Monday, March 22, 2010

Rent-Seeking: The Downfall of Monarchy

The worst advocates for capitalism are the capitalists, assuming you define capitalists as people who have capital. The capitalists too soon reach the point where they shift from trying to make a profit via doing business to making a profit via rent-seeking- i.e. using the state to enforce an advantage, create imaginary property rights, etc...

So it wasn't long that a capitalist would show up, cap in hand, to whatever royal court was left about, and lobby. What was good for the capitalist was good for the nation! Surely we need a train through Siberia! And, if industrialization is in the national interest, surely the worker's constant harping about living conditions and violation of rights isn't?

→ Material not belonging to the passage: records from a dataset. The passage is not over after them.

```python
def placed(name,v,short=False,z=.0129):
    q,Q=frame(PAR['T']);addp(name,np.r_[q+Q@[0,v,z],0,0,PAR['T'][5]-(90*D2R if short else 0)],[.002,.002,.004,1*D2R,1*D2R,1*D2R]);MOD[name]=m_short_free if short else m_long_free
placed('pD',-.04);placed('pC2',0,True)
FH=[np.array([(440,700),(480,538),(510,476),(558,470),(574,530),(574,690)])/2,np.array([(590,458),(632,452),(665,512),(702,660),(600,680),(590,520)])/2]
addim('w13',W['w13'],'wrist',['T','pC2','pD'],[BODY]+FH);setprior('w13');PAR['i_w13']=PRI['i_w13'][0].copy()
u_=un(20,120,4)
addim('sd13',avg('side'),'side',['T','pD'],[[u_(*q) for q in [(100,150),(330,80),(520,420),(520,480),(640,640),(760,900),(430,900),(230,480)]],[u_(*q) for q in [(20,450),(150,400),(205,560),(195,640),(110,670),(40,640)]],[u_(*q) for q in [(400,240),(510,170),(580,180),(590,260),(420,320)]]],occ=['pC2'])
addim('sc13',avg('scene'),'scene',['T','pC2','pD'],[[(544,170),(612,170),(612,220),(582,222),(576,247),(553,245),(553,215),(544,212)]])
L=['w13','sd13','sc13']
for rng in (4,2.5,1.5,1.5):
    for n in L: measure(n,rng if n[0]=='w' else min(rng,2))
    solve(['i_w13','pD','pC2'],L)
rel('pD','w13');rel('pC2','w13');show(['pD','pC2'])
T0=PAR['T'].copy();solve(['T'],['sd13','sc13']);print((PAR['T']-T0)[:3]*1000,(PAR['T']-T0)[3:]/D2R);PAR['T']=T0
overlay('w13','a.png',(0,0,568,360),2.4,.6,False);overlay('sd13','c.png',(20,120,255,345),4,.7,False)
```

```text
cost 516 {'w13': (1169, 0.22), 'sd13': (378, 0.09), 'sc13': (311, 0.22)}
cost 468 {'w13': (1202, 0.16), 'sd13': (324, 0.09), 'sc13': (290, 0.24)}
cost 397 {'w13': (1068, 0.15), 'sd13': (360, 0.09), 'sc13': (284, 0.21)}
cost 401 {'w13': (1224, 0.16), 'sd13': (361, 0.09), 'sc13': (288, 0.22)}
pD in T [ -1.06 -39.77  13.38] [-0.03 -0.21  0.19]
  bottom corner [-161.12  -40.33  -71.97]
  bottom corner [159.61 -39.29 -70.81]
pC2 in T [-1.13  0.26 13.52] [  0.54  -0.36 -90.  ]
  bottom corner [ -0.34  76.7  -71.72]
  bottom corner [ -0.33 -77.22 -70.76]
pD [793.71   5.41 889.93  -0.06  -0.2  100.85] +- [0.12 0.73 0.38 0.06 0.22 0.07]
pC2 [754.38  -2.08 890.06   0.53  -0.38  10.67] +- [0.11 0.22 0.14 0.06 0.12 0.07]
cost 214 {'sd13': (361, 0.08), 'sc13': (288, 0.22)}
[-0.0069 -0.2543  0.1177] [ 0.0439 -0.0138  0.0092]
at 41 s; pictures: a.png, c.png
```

This is where I think most of the royals made a fatal error; they listened to capitalist politicking, which inevitably destroys actual capitalism due to the fact that politics, as long as it exists as a viable alternative, is usually a cheaper way to get stuff- as long as we still have stuff to go around. This is not a sustainable situation, because capitalism is the only way to produce the stuff that we need.

Capitalists, of course, should know better, but the payoff was high, so they expanded parliaments around the world, over-emphasized nationalism (creating international 'races' in almost everything in order to garner more license from their governments), and weakened the pre-existing order considerably. Indeed, the democratic revolutions probably could not have destroyed a robust hierarchy; instead they did the equivalent of setting a torch to the old folk's home while seizing the shiny new building the capitalists had made for themselves.

And middle management inherited the earth, at least for now.